Coming in so late the principal opened exercises without
remembering my paper. Again, at noon, I was as late as I dared
be, and I escaped until near the close of the exercises, through
which I sat in cold fear. When my name was reached at last the
principal looked at me inquiringly and then announced my
inspiring mathematical subject. I arose, walked to the front, and
made my best bow. Then I said: `I waited until yesterday because
I knew absolutely nothing about my subject'--the audience
laughed--`and I could find nothing either here or in the library
at home, so last night I reviewed Saintine's masterpiece,
"Picciola."'

"Then instantly I began to read. I was almost paralyzed at my
audacity, and with each word I expected to hear a terse little
interruption. Imagine my amazement when I heard at the end of the
first page: `Wait a minute!' Of course I waited, and the
principal left the room. A moment later she reappeared
accompanied by the superintendent of the city schools. `Begin
again,' she said. `Take your time.'

"I was too amazed to speak. Then thought came in a rush. My paper
was good. It was as good as I had believed it. It was better than
I had known. I did go on! We took that assembly room and the
corps of teachers into our confidence, the Count and I, and told
them all that was in our hearts about a little flower that sprang
between the paving stones of a prison yard. The Count and I were
free spirits. From the book I had learned that. He got into
political trouble through it, and I had got into mathematical
trouble, and we told our troubles. One instant the room was in
laughter, the next the boys bowed their heads, and the girls who
had forgotten their handkerchiefs cried in their aprons. For
almost sixteen big foolscap pages I held them, and I was eager to
go on and tell them more about it when I reached the last line.
Never again was a subject forced upon me."

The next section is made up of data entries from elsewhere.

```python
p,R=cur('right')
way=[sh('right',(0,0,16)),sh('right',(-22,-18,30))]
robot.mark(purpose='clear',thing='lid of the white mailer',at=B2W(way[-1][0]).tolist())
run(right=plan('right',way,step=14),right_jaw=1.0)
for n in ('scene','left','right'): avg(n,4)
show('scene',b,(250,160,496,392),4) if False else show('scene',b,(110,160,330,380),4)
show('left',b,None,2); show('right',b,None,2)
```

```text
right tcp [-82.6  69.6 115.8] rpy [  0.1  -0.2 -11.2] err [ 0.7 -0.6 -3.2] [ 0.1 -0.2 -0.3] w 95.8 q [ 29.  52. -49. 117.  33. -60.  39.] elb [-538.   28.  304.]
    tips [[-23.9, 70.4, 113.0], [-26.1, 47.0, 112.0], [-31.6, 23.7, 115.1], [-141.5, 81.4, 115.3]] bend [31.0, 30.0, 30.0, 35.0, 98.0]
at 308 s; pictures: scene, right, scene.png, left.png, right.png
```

After this incident of her schooldays, what had been inclination
before was aroused to determination and the child neglected her
lessons to write. A volume of crude verse fashioned after the
metre of Meredith's "Lucile," a romantic book in rhyme, and two
novels were the fruits of this youthful ardour. Through the
sickness and death of a sister, the author missed the last three
months of school, but, she remarks, "unlike my schoolmates, I
studied harder after leaving school than ever before and in a
manner that did me real good. The most that can be said of what
education I have is that it is the very best kind in the world
for me; the only possible kind that would not ruin a person of my
inclinations. The others of my family had been to college; I
always have been too thankful for words that circumstances
intervened which saved my brain from being run through a groove
in company with dozens of others of widely different tastes and
mentality. What small measure of success I have had has come
through preserving my individual point of view, method of
expression, and following in after life the Spartan regulations
of my girlhood home. Whatever I have been able to do, has been
done through the line of education my father saw fit to give me,
and through his and my mother's methods of rearing me.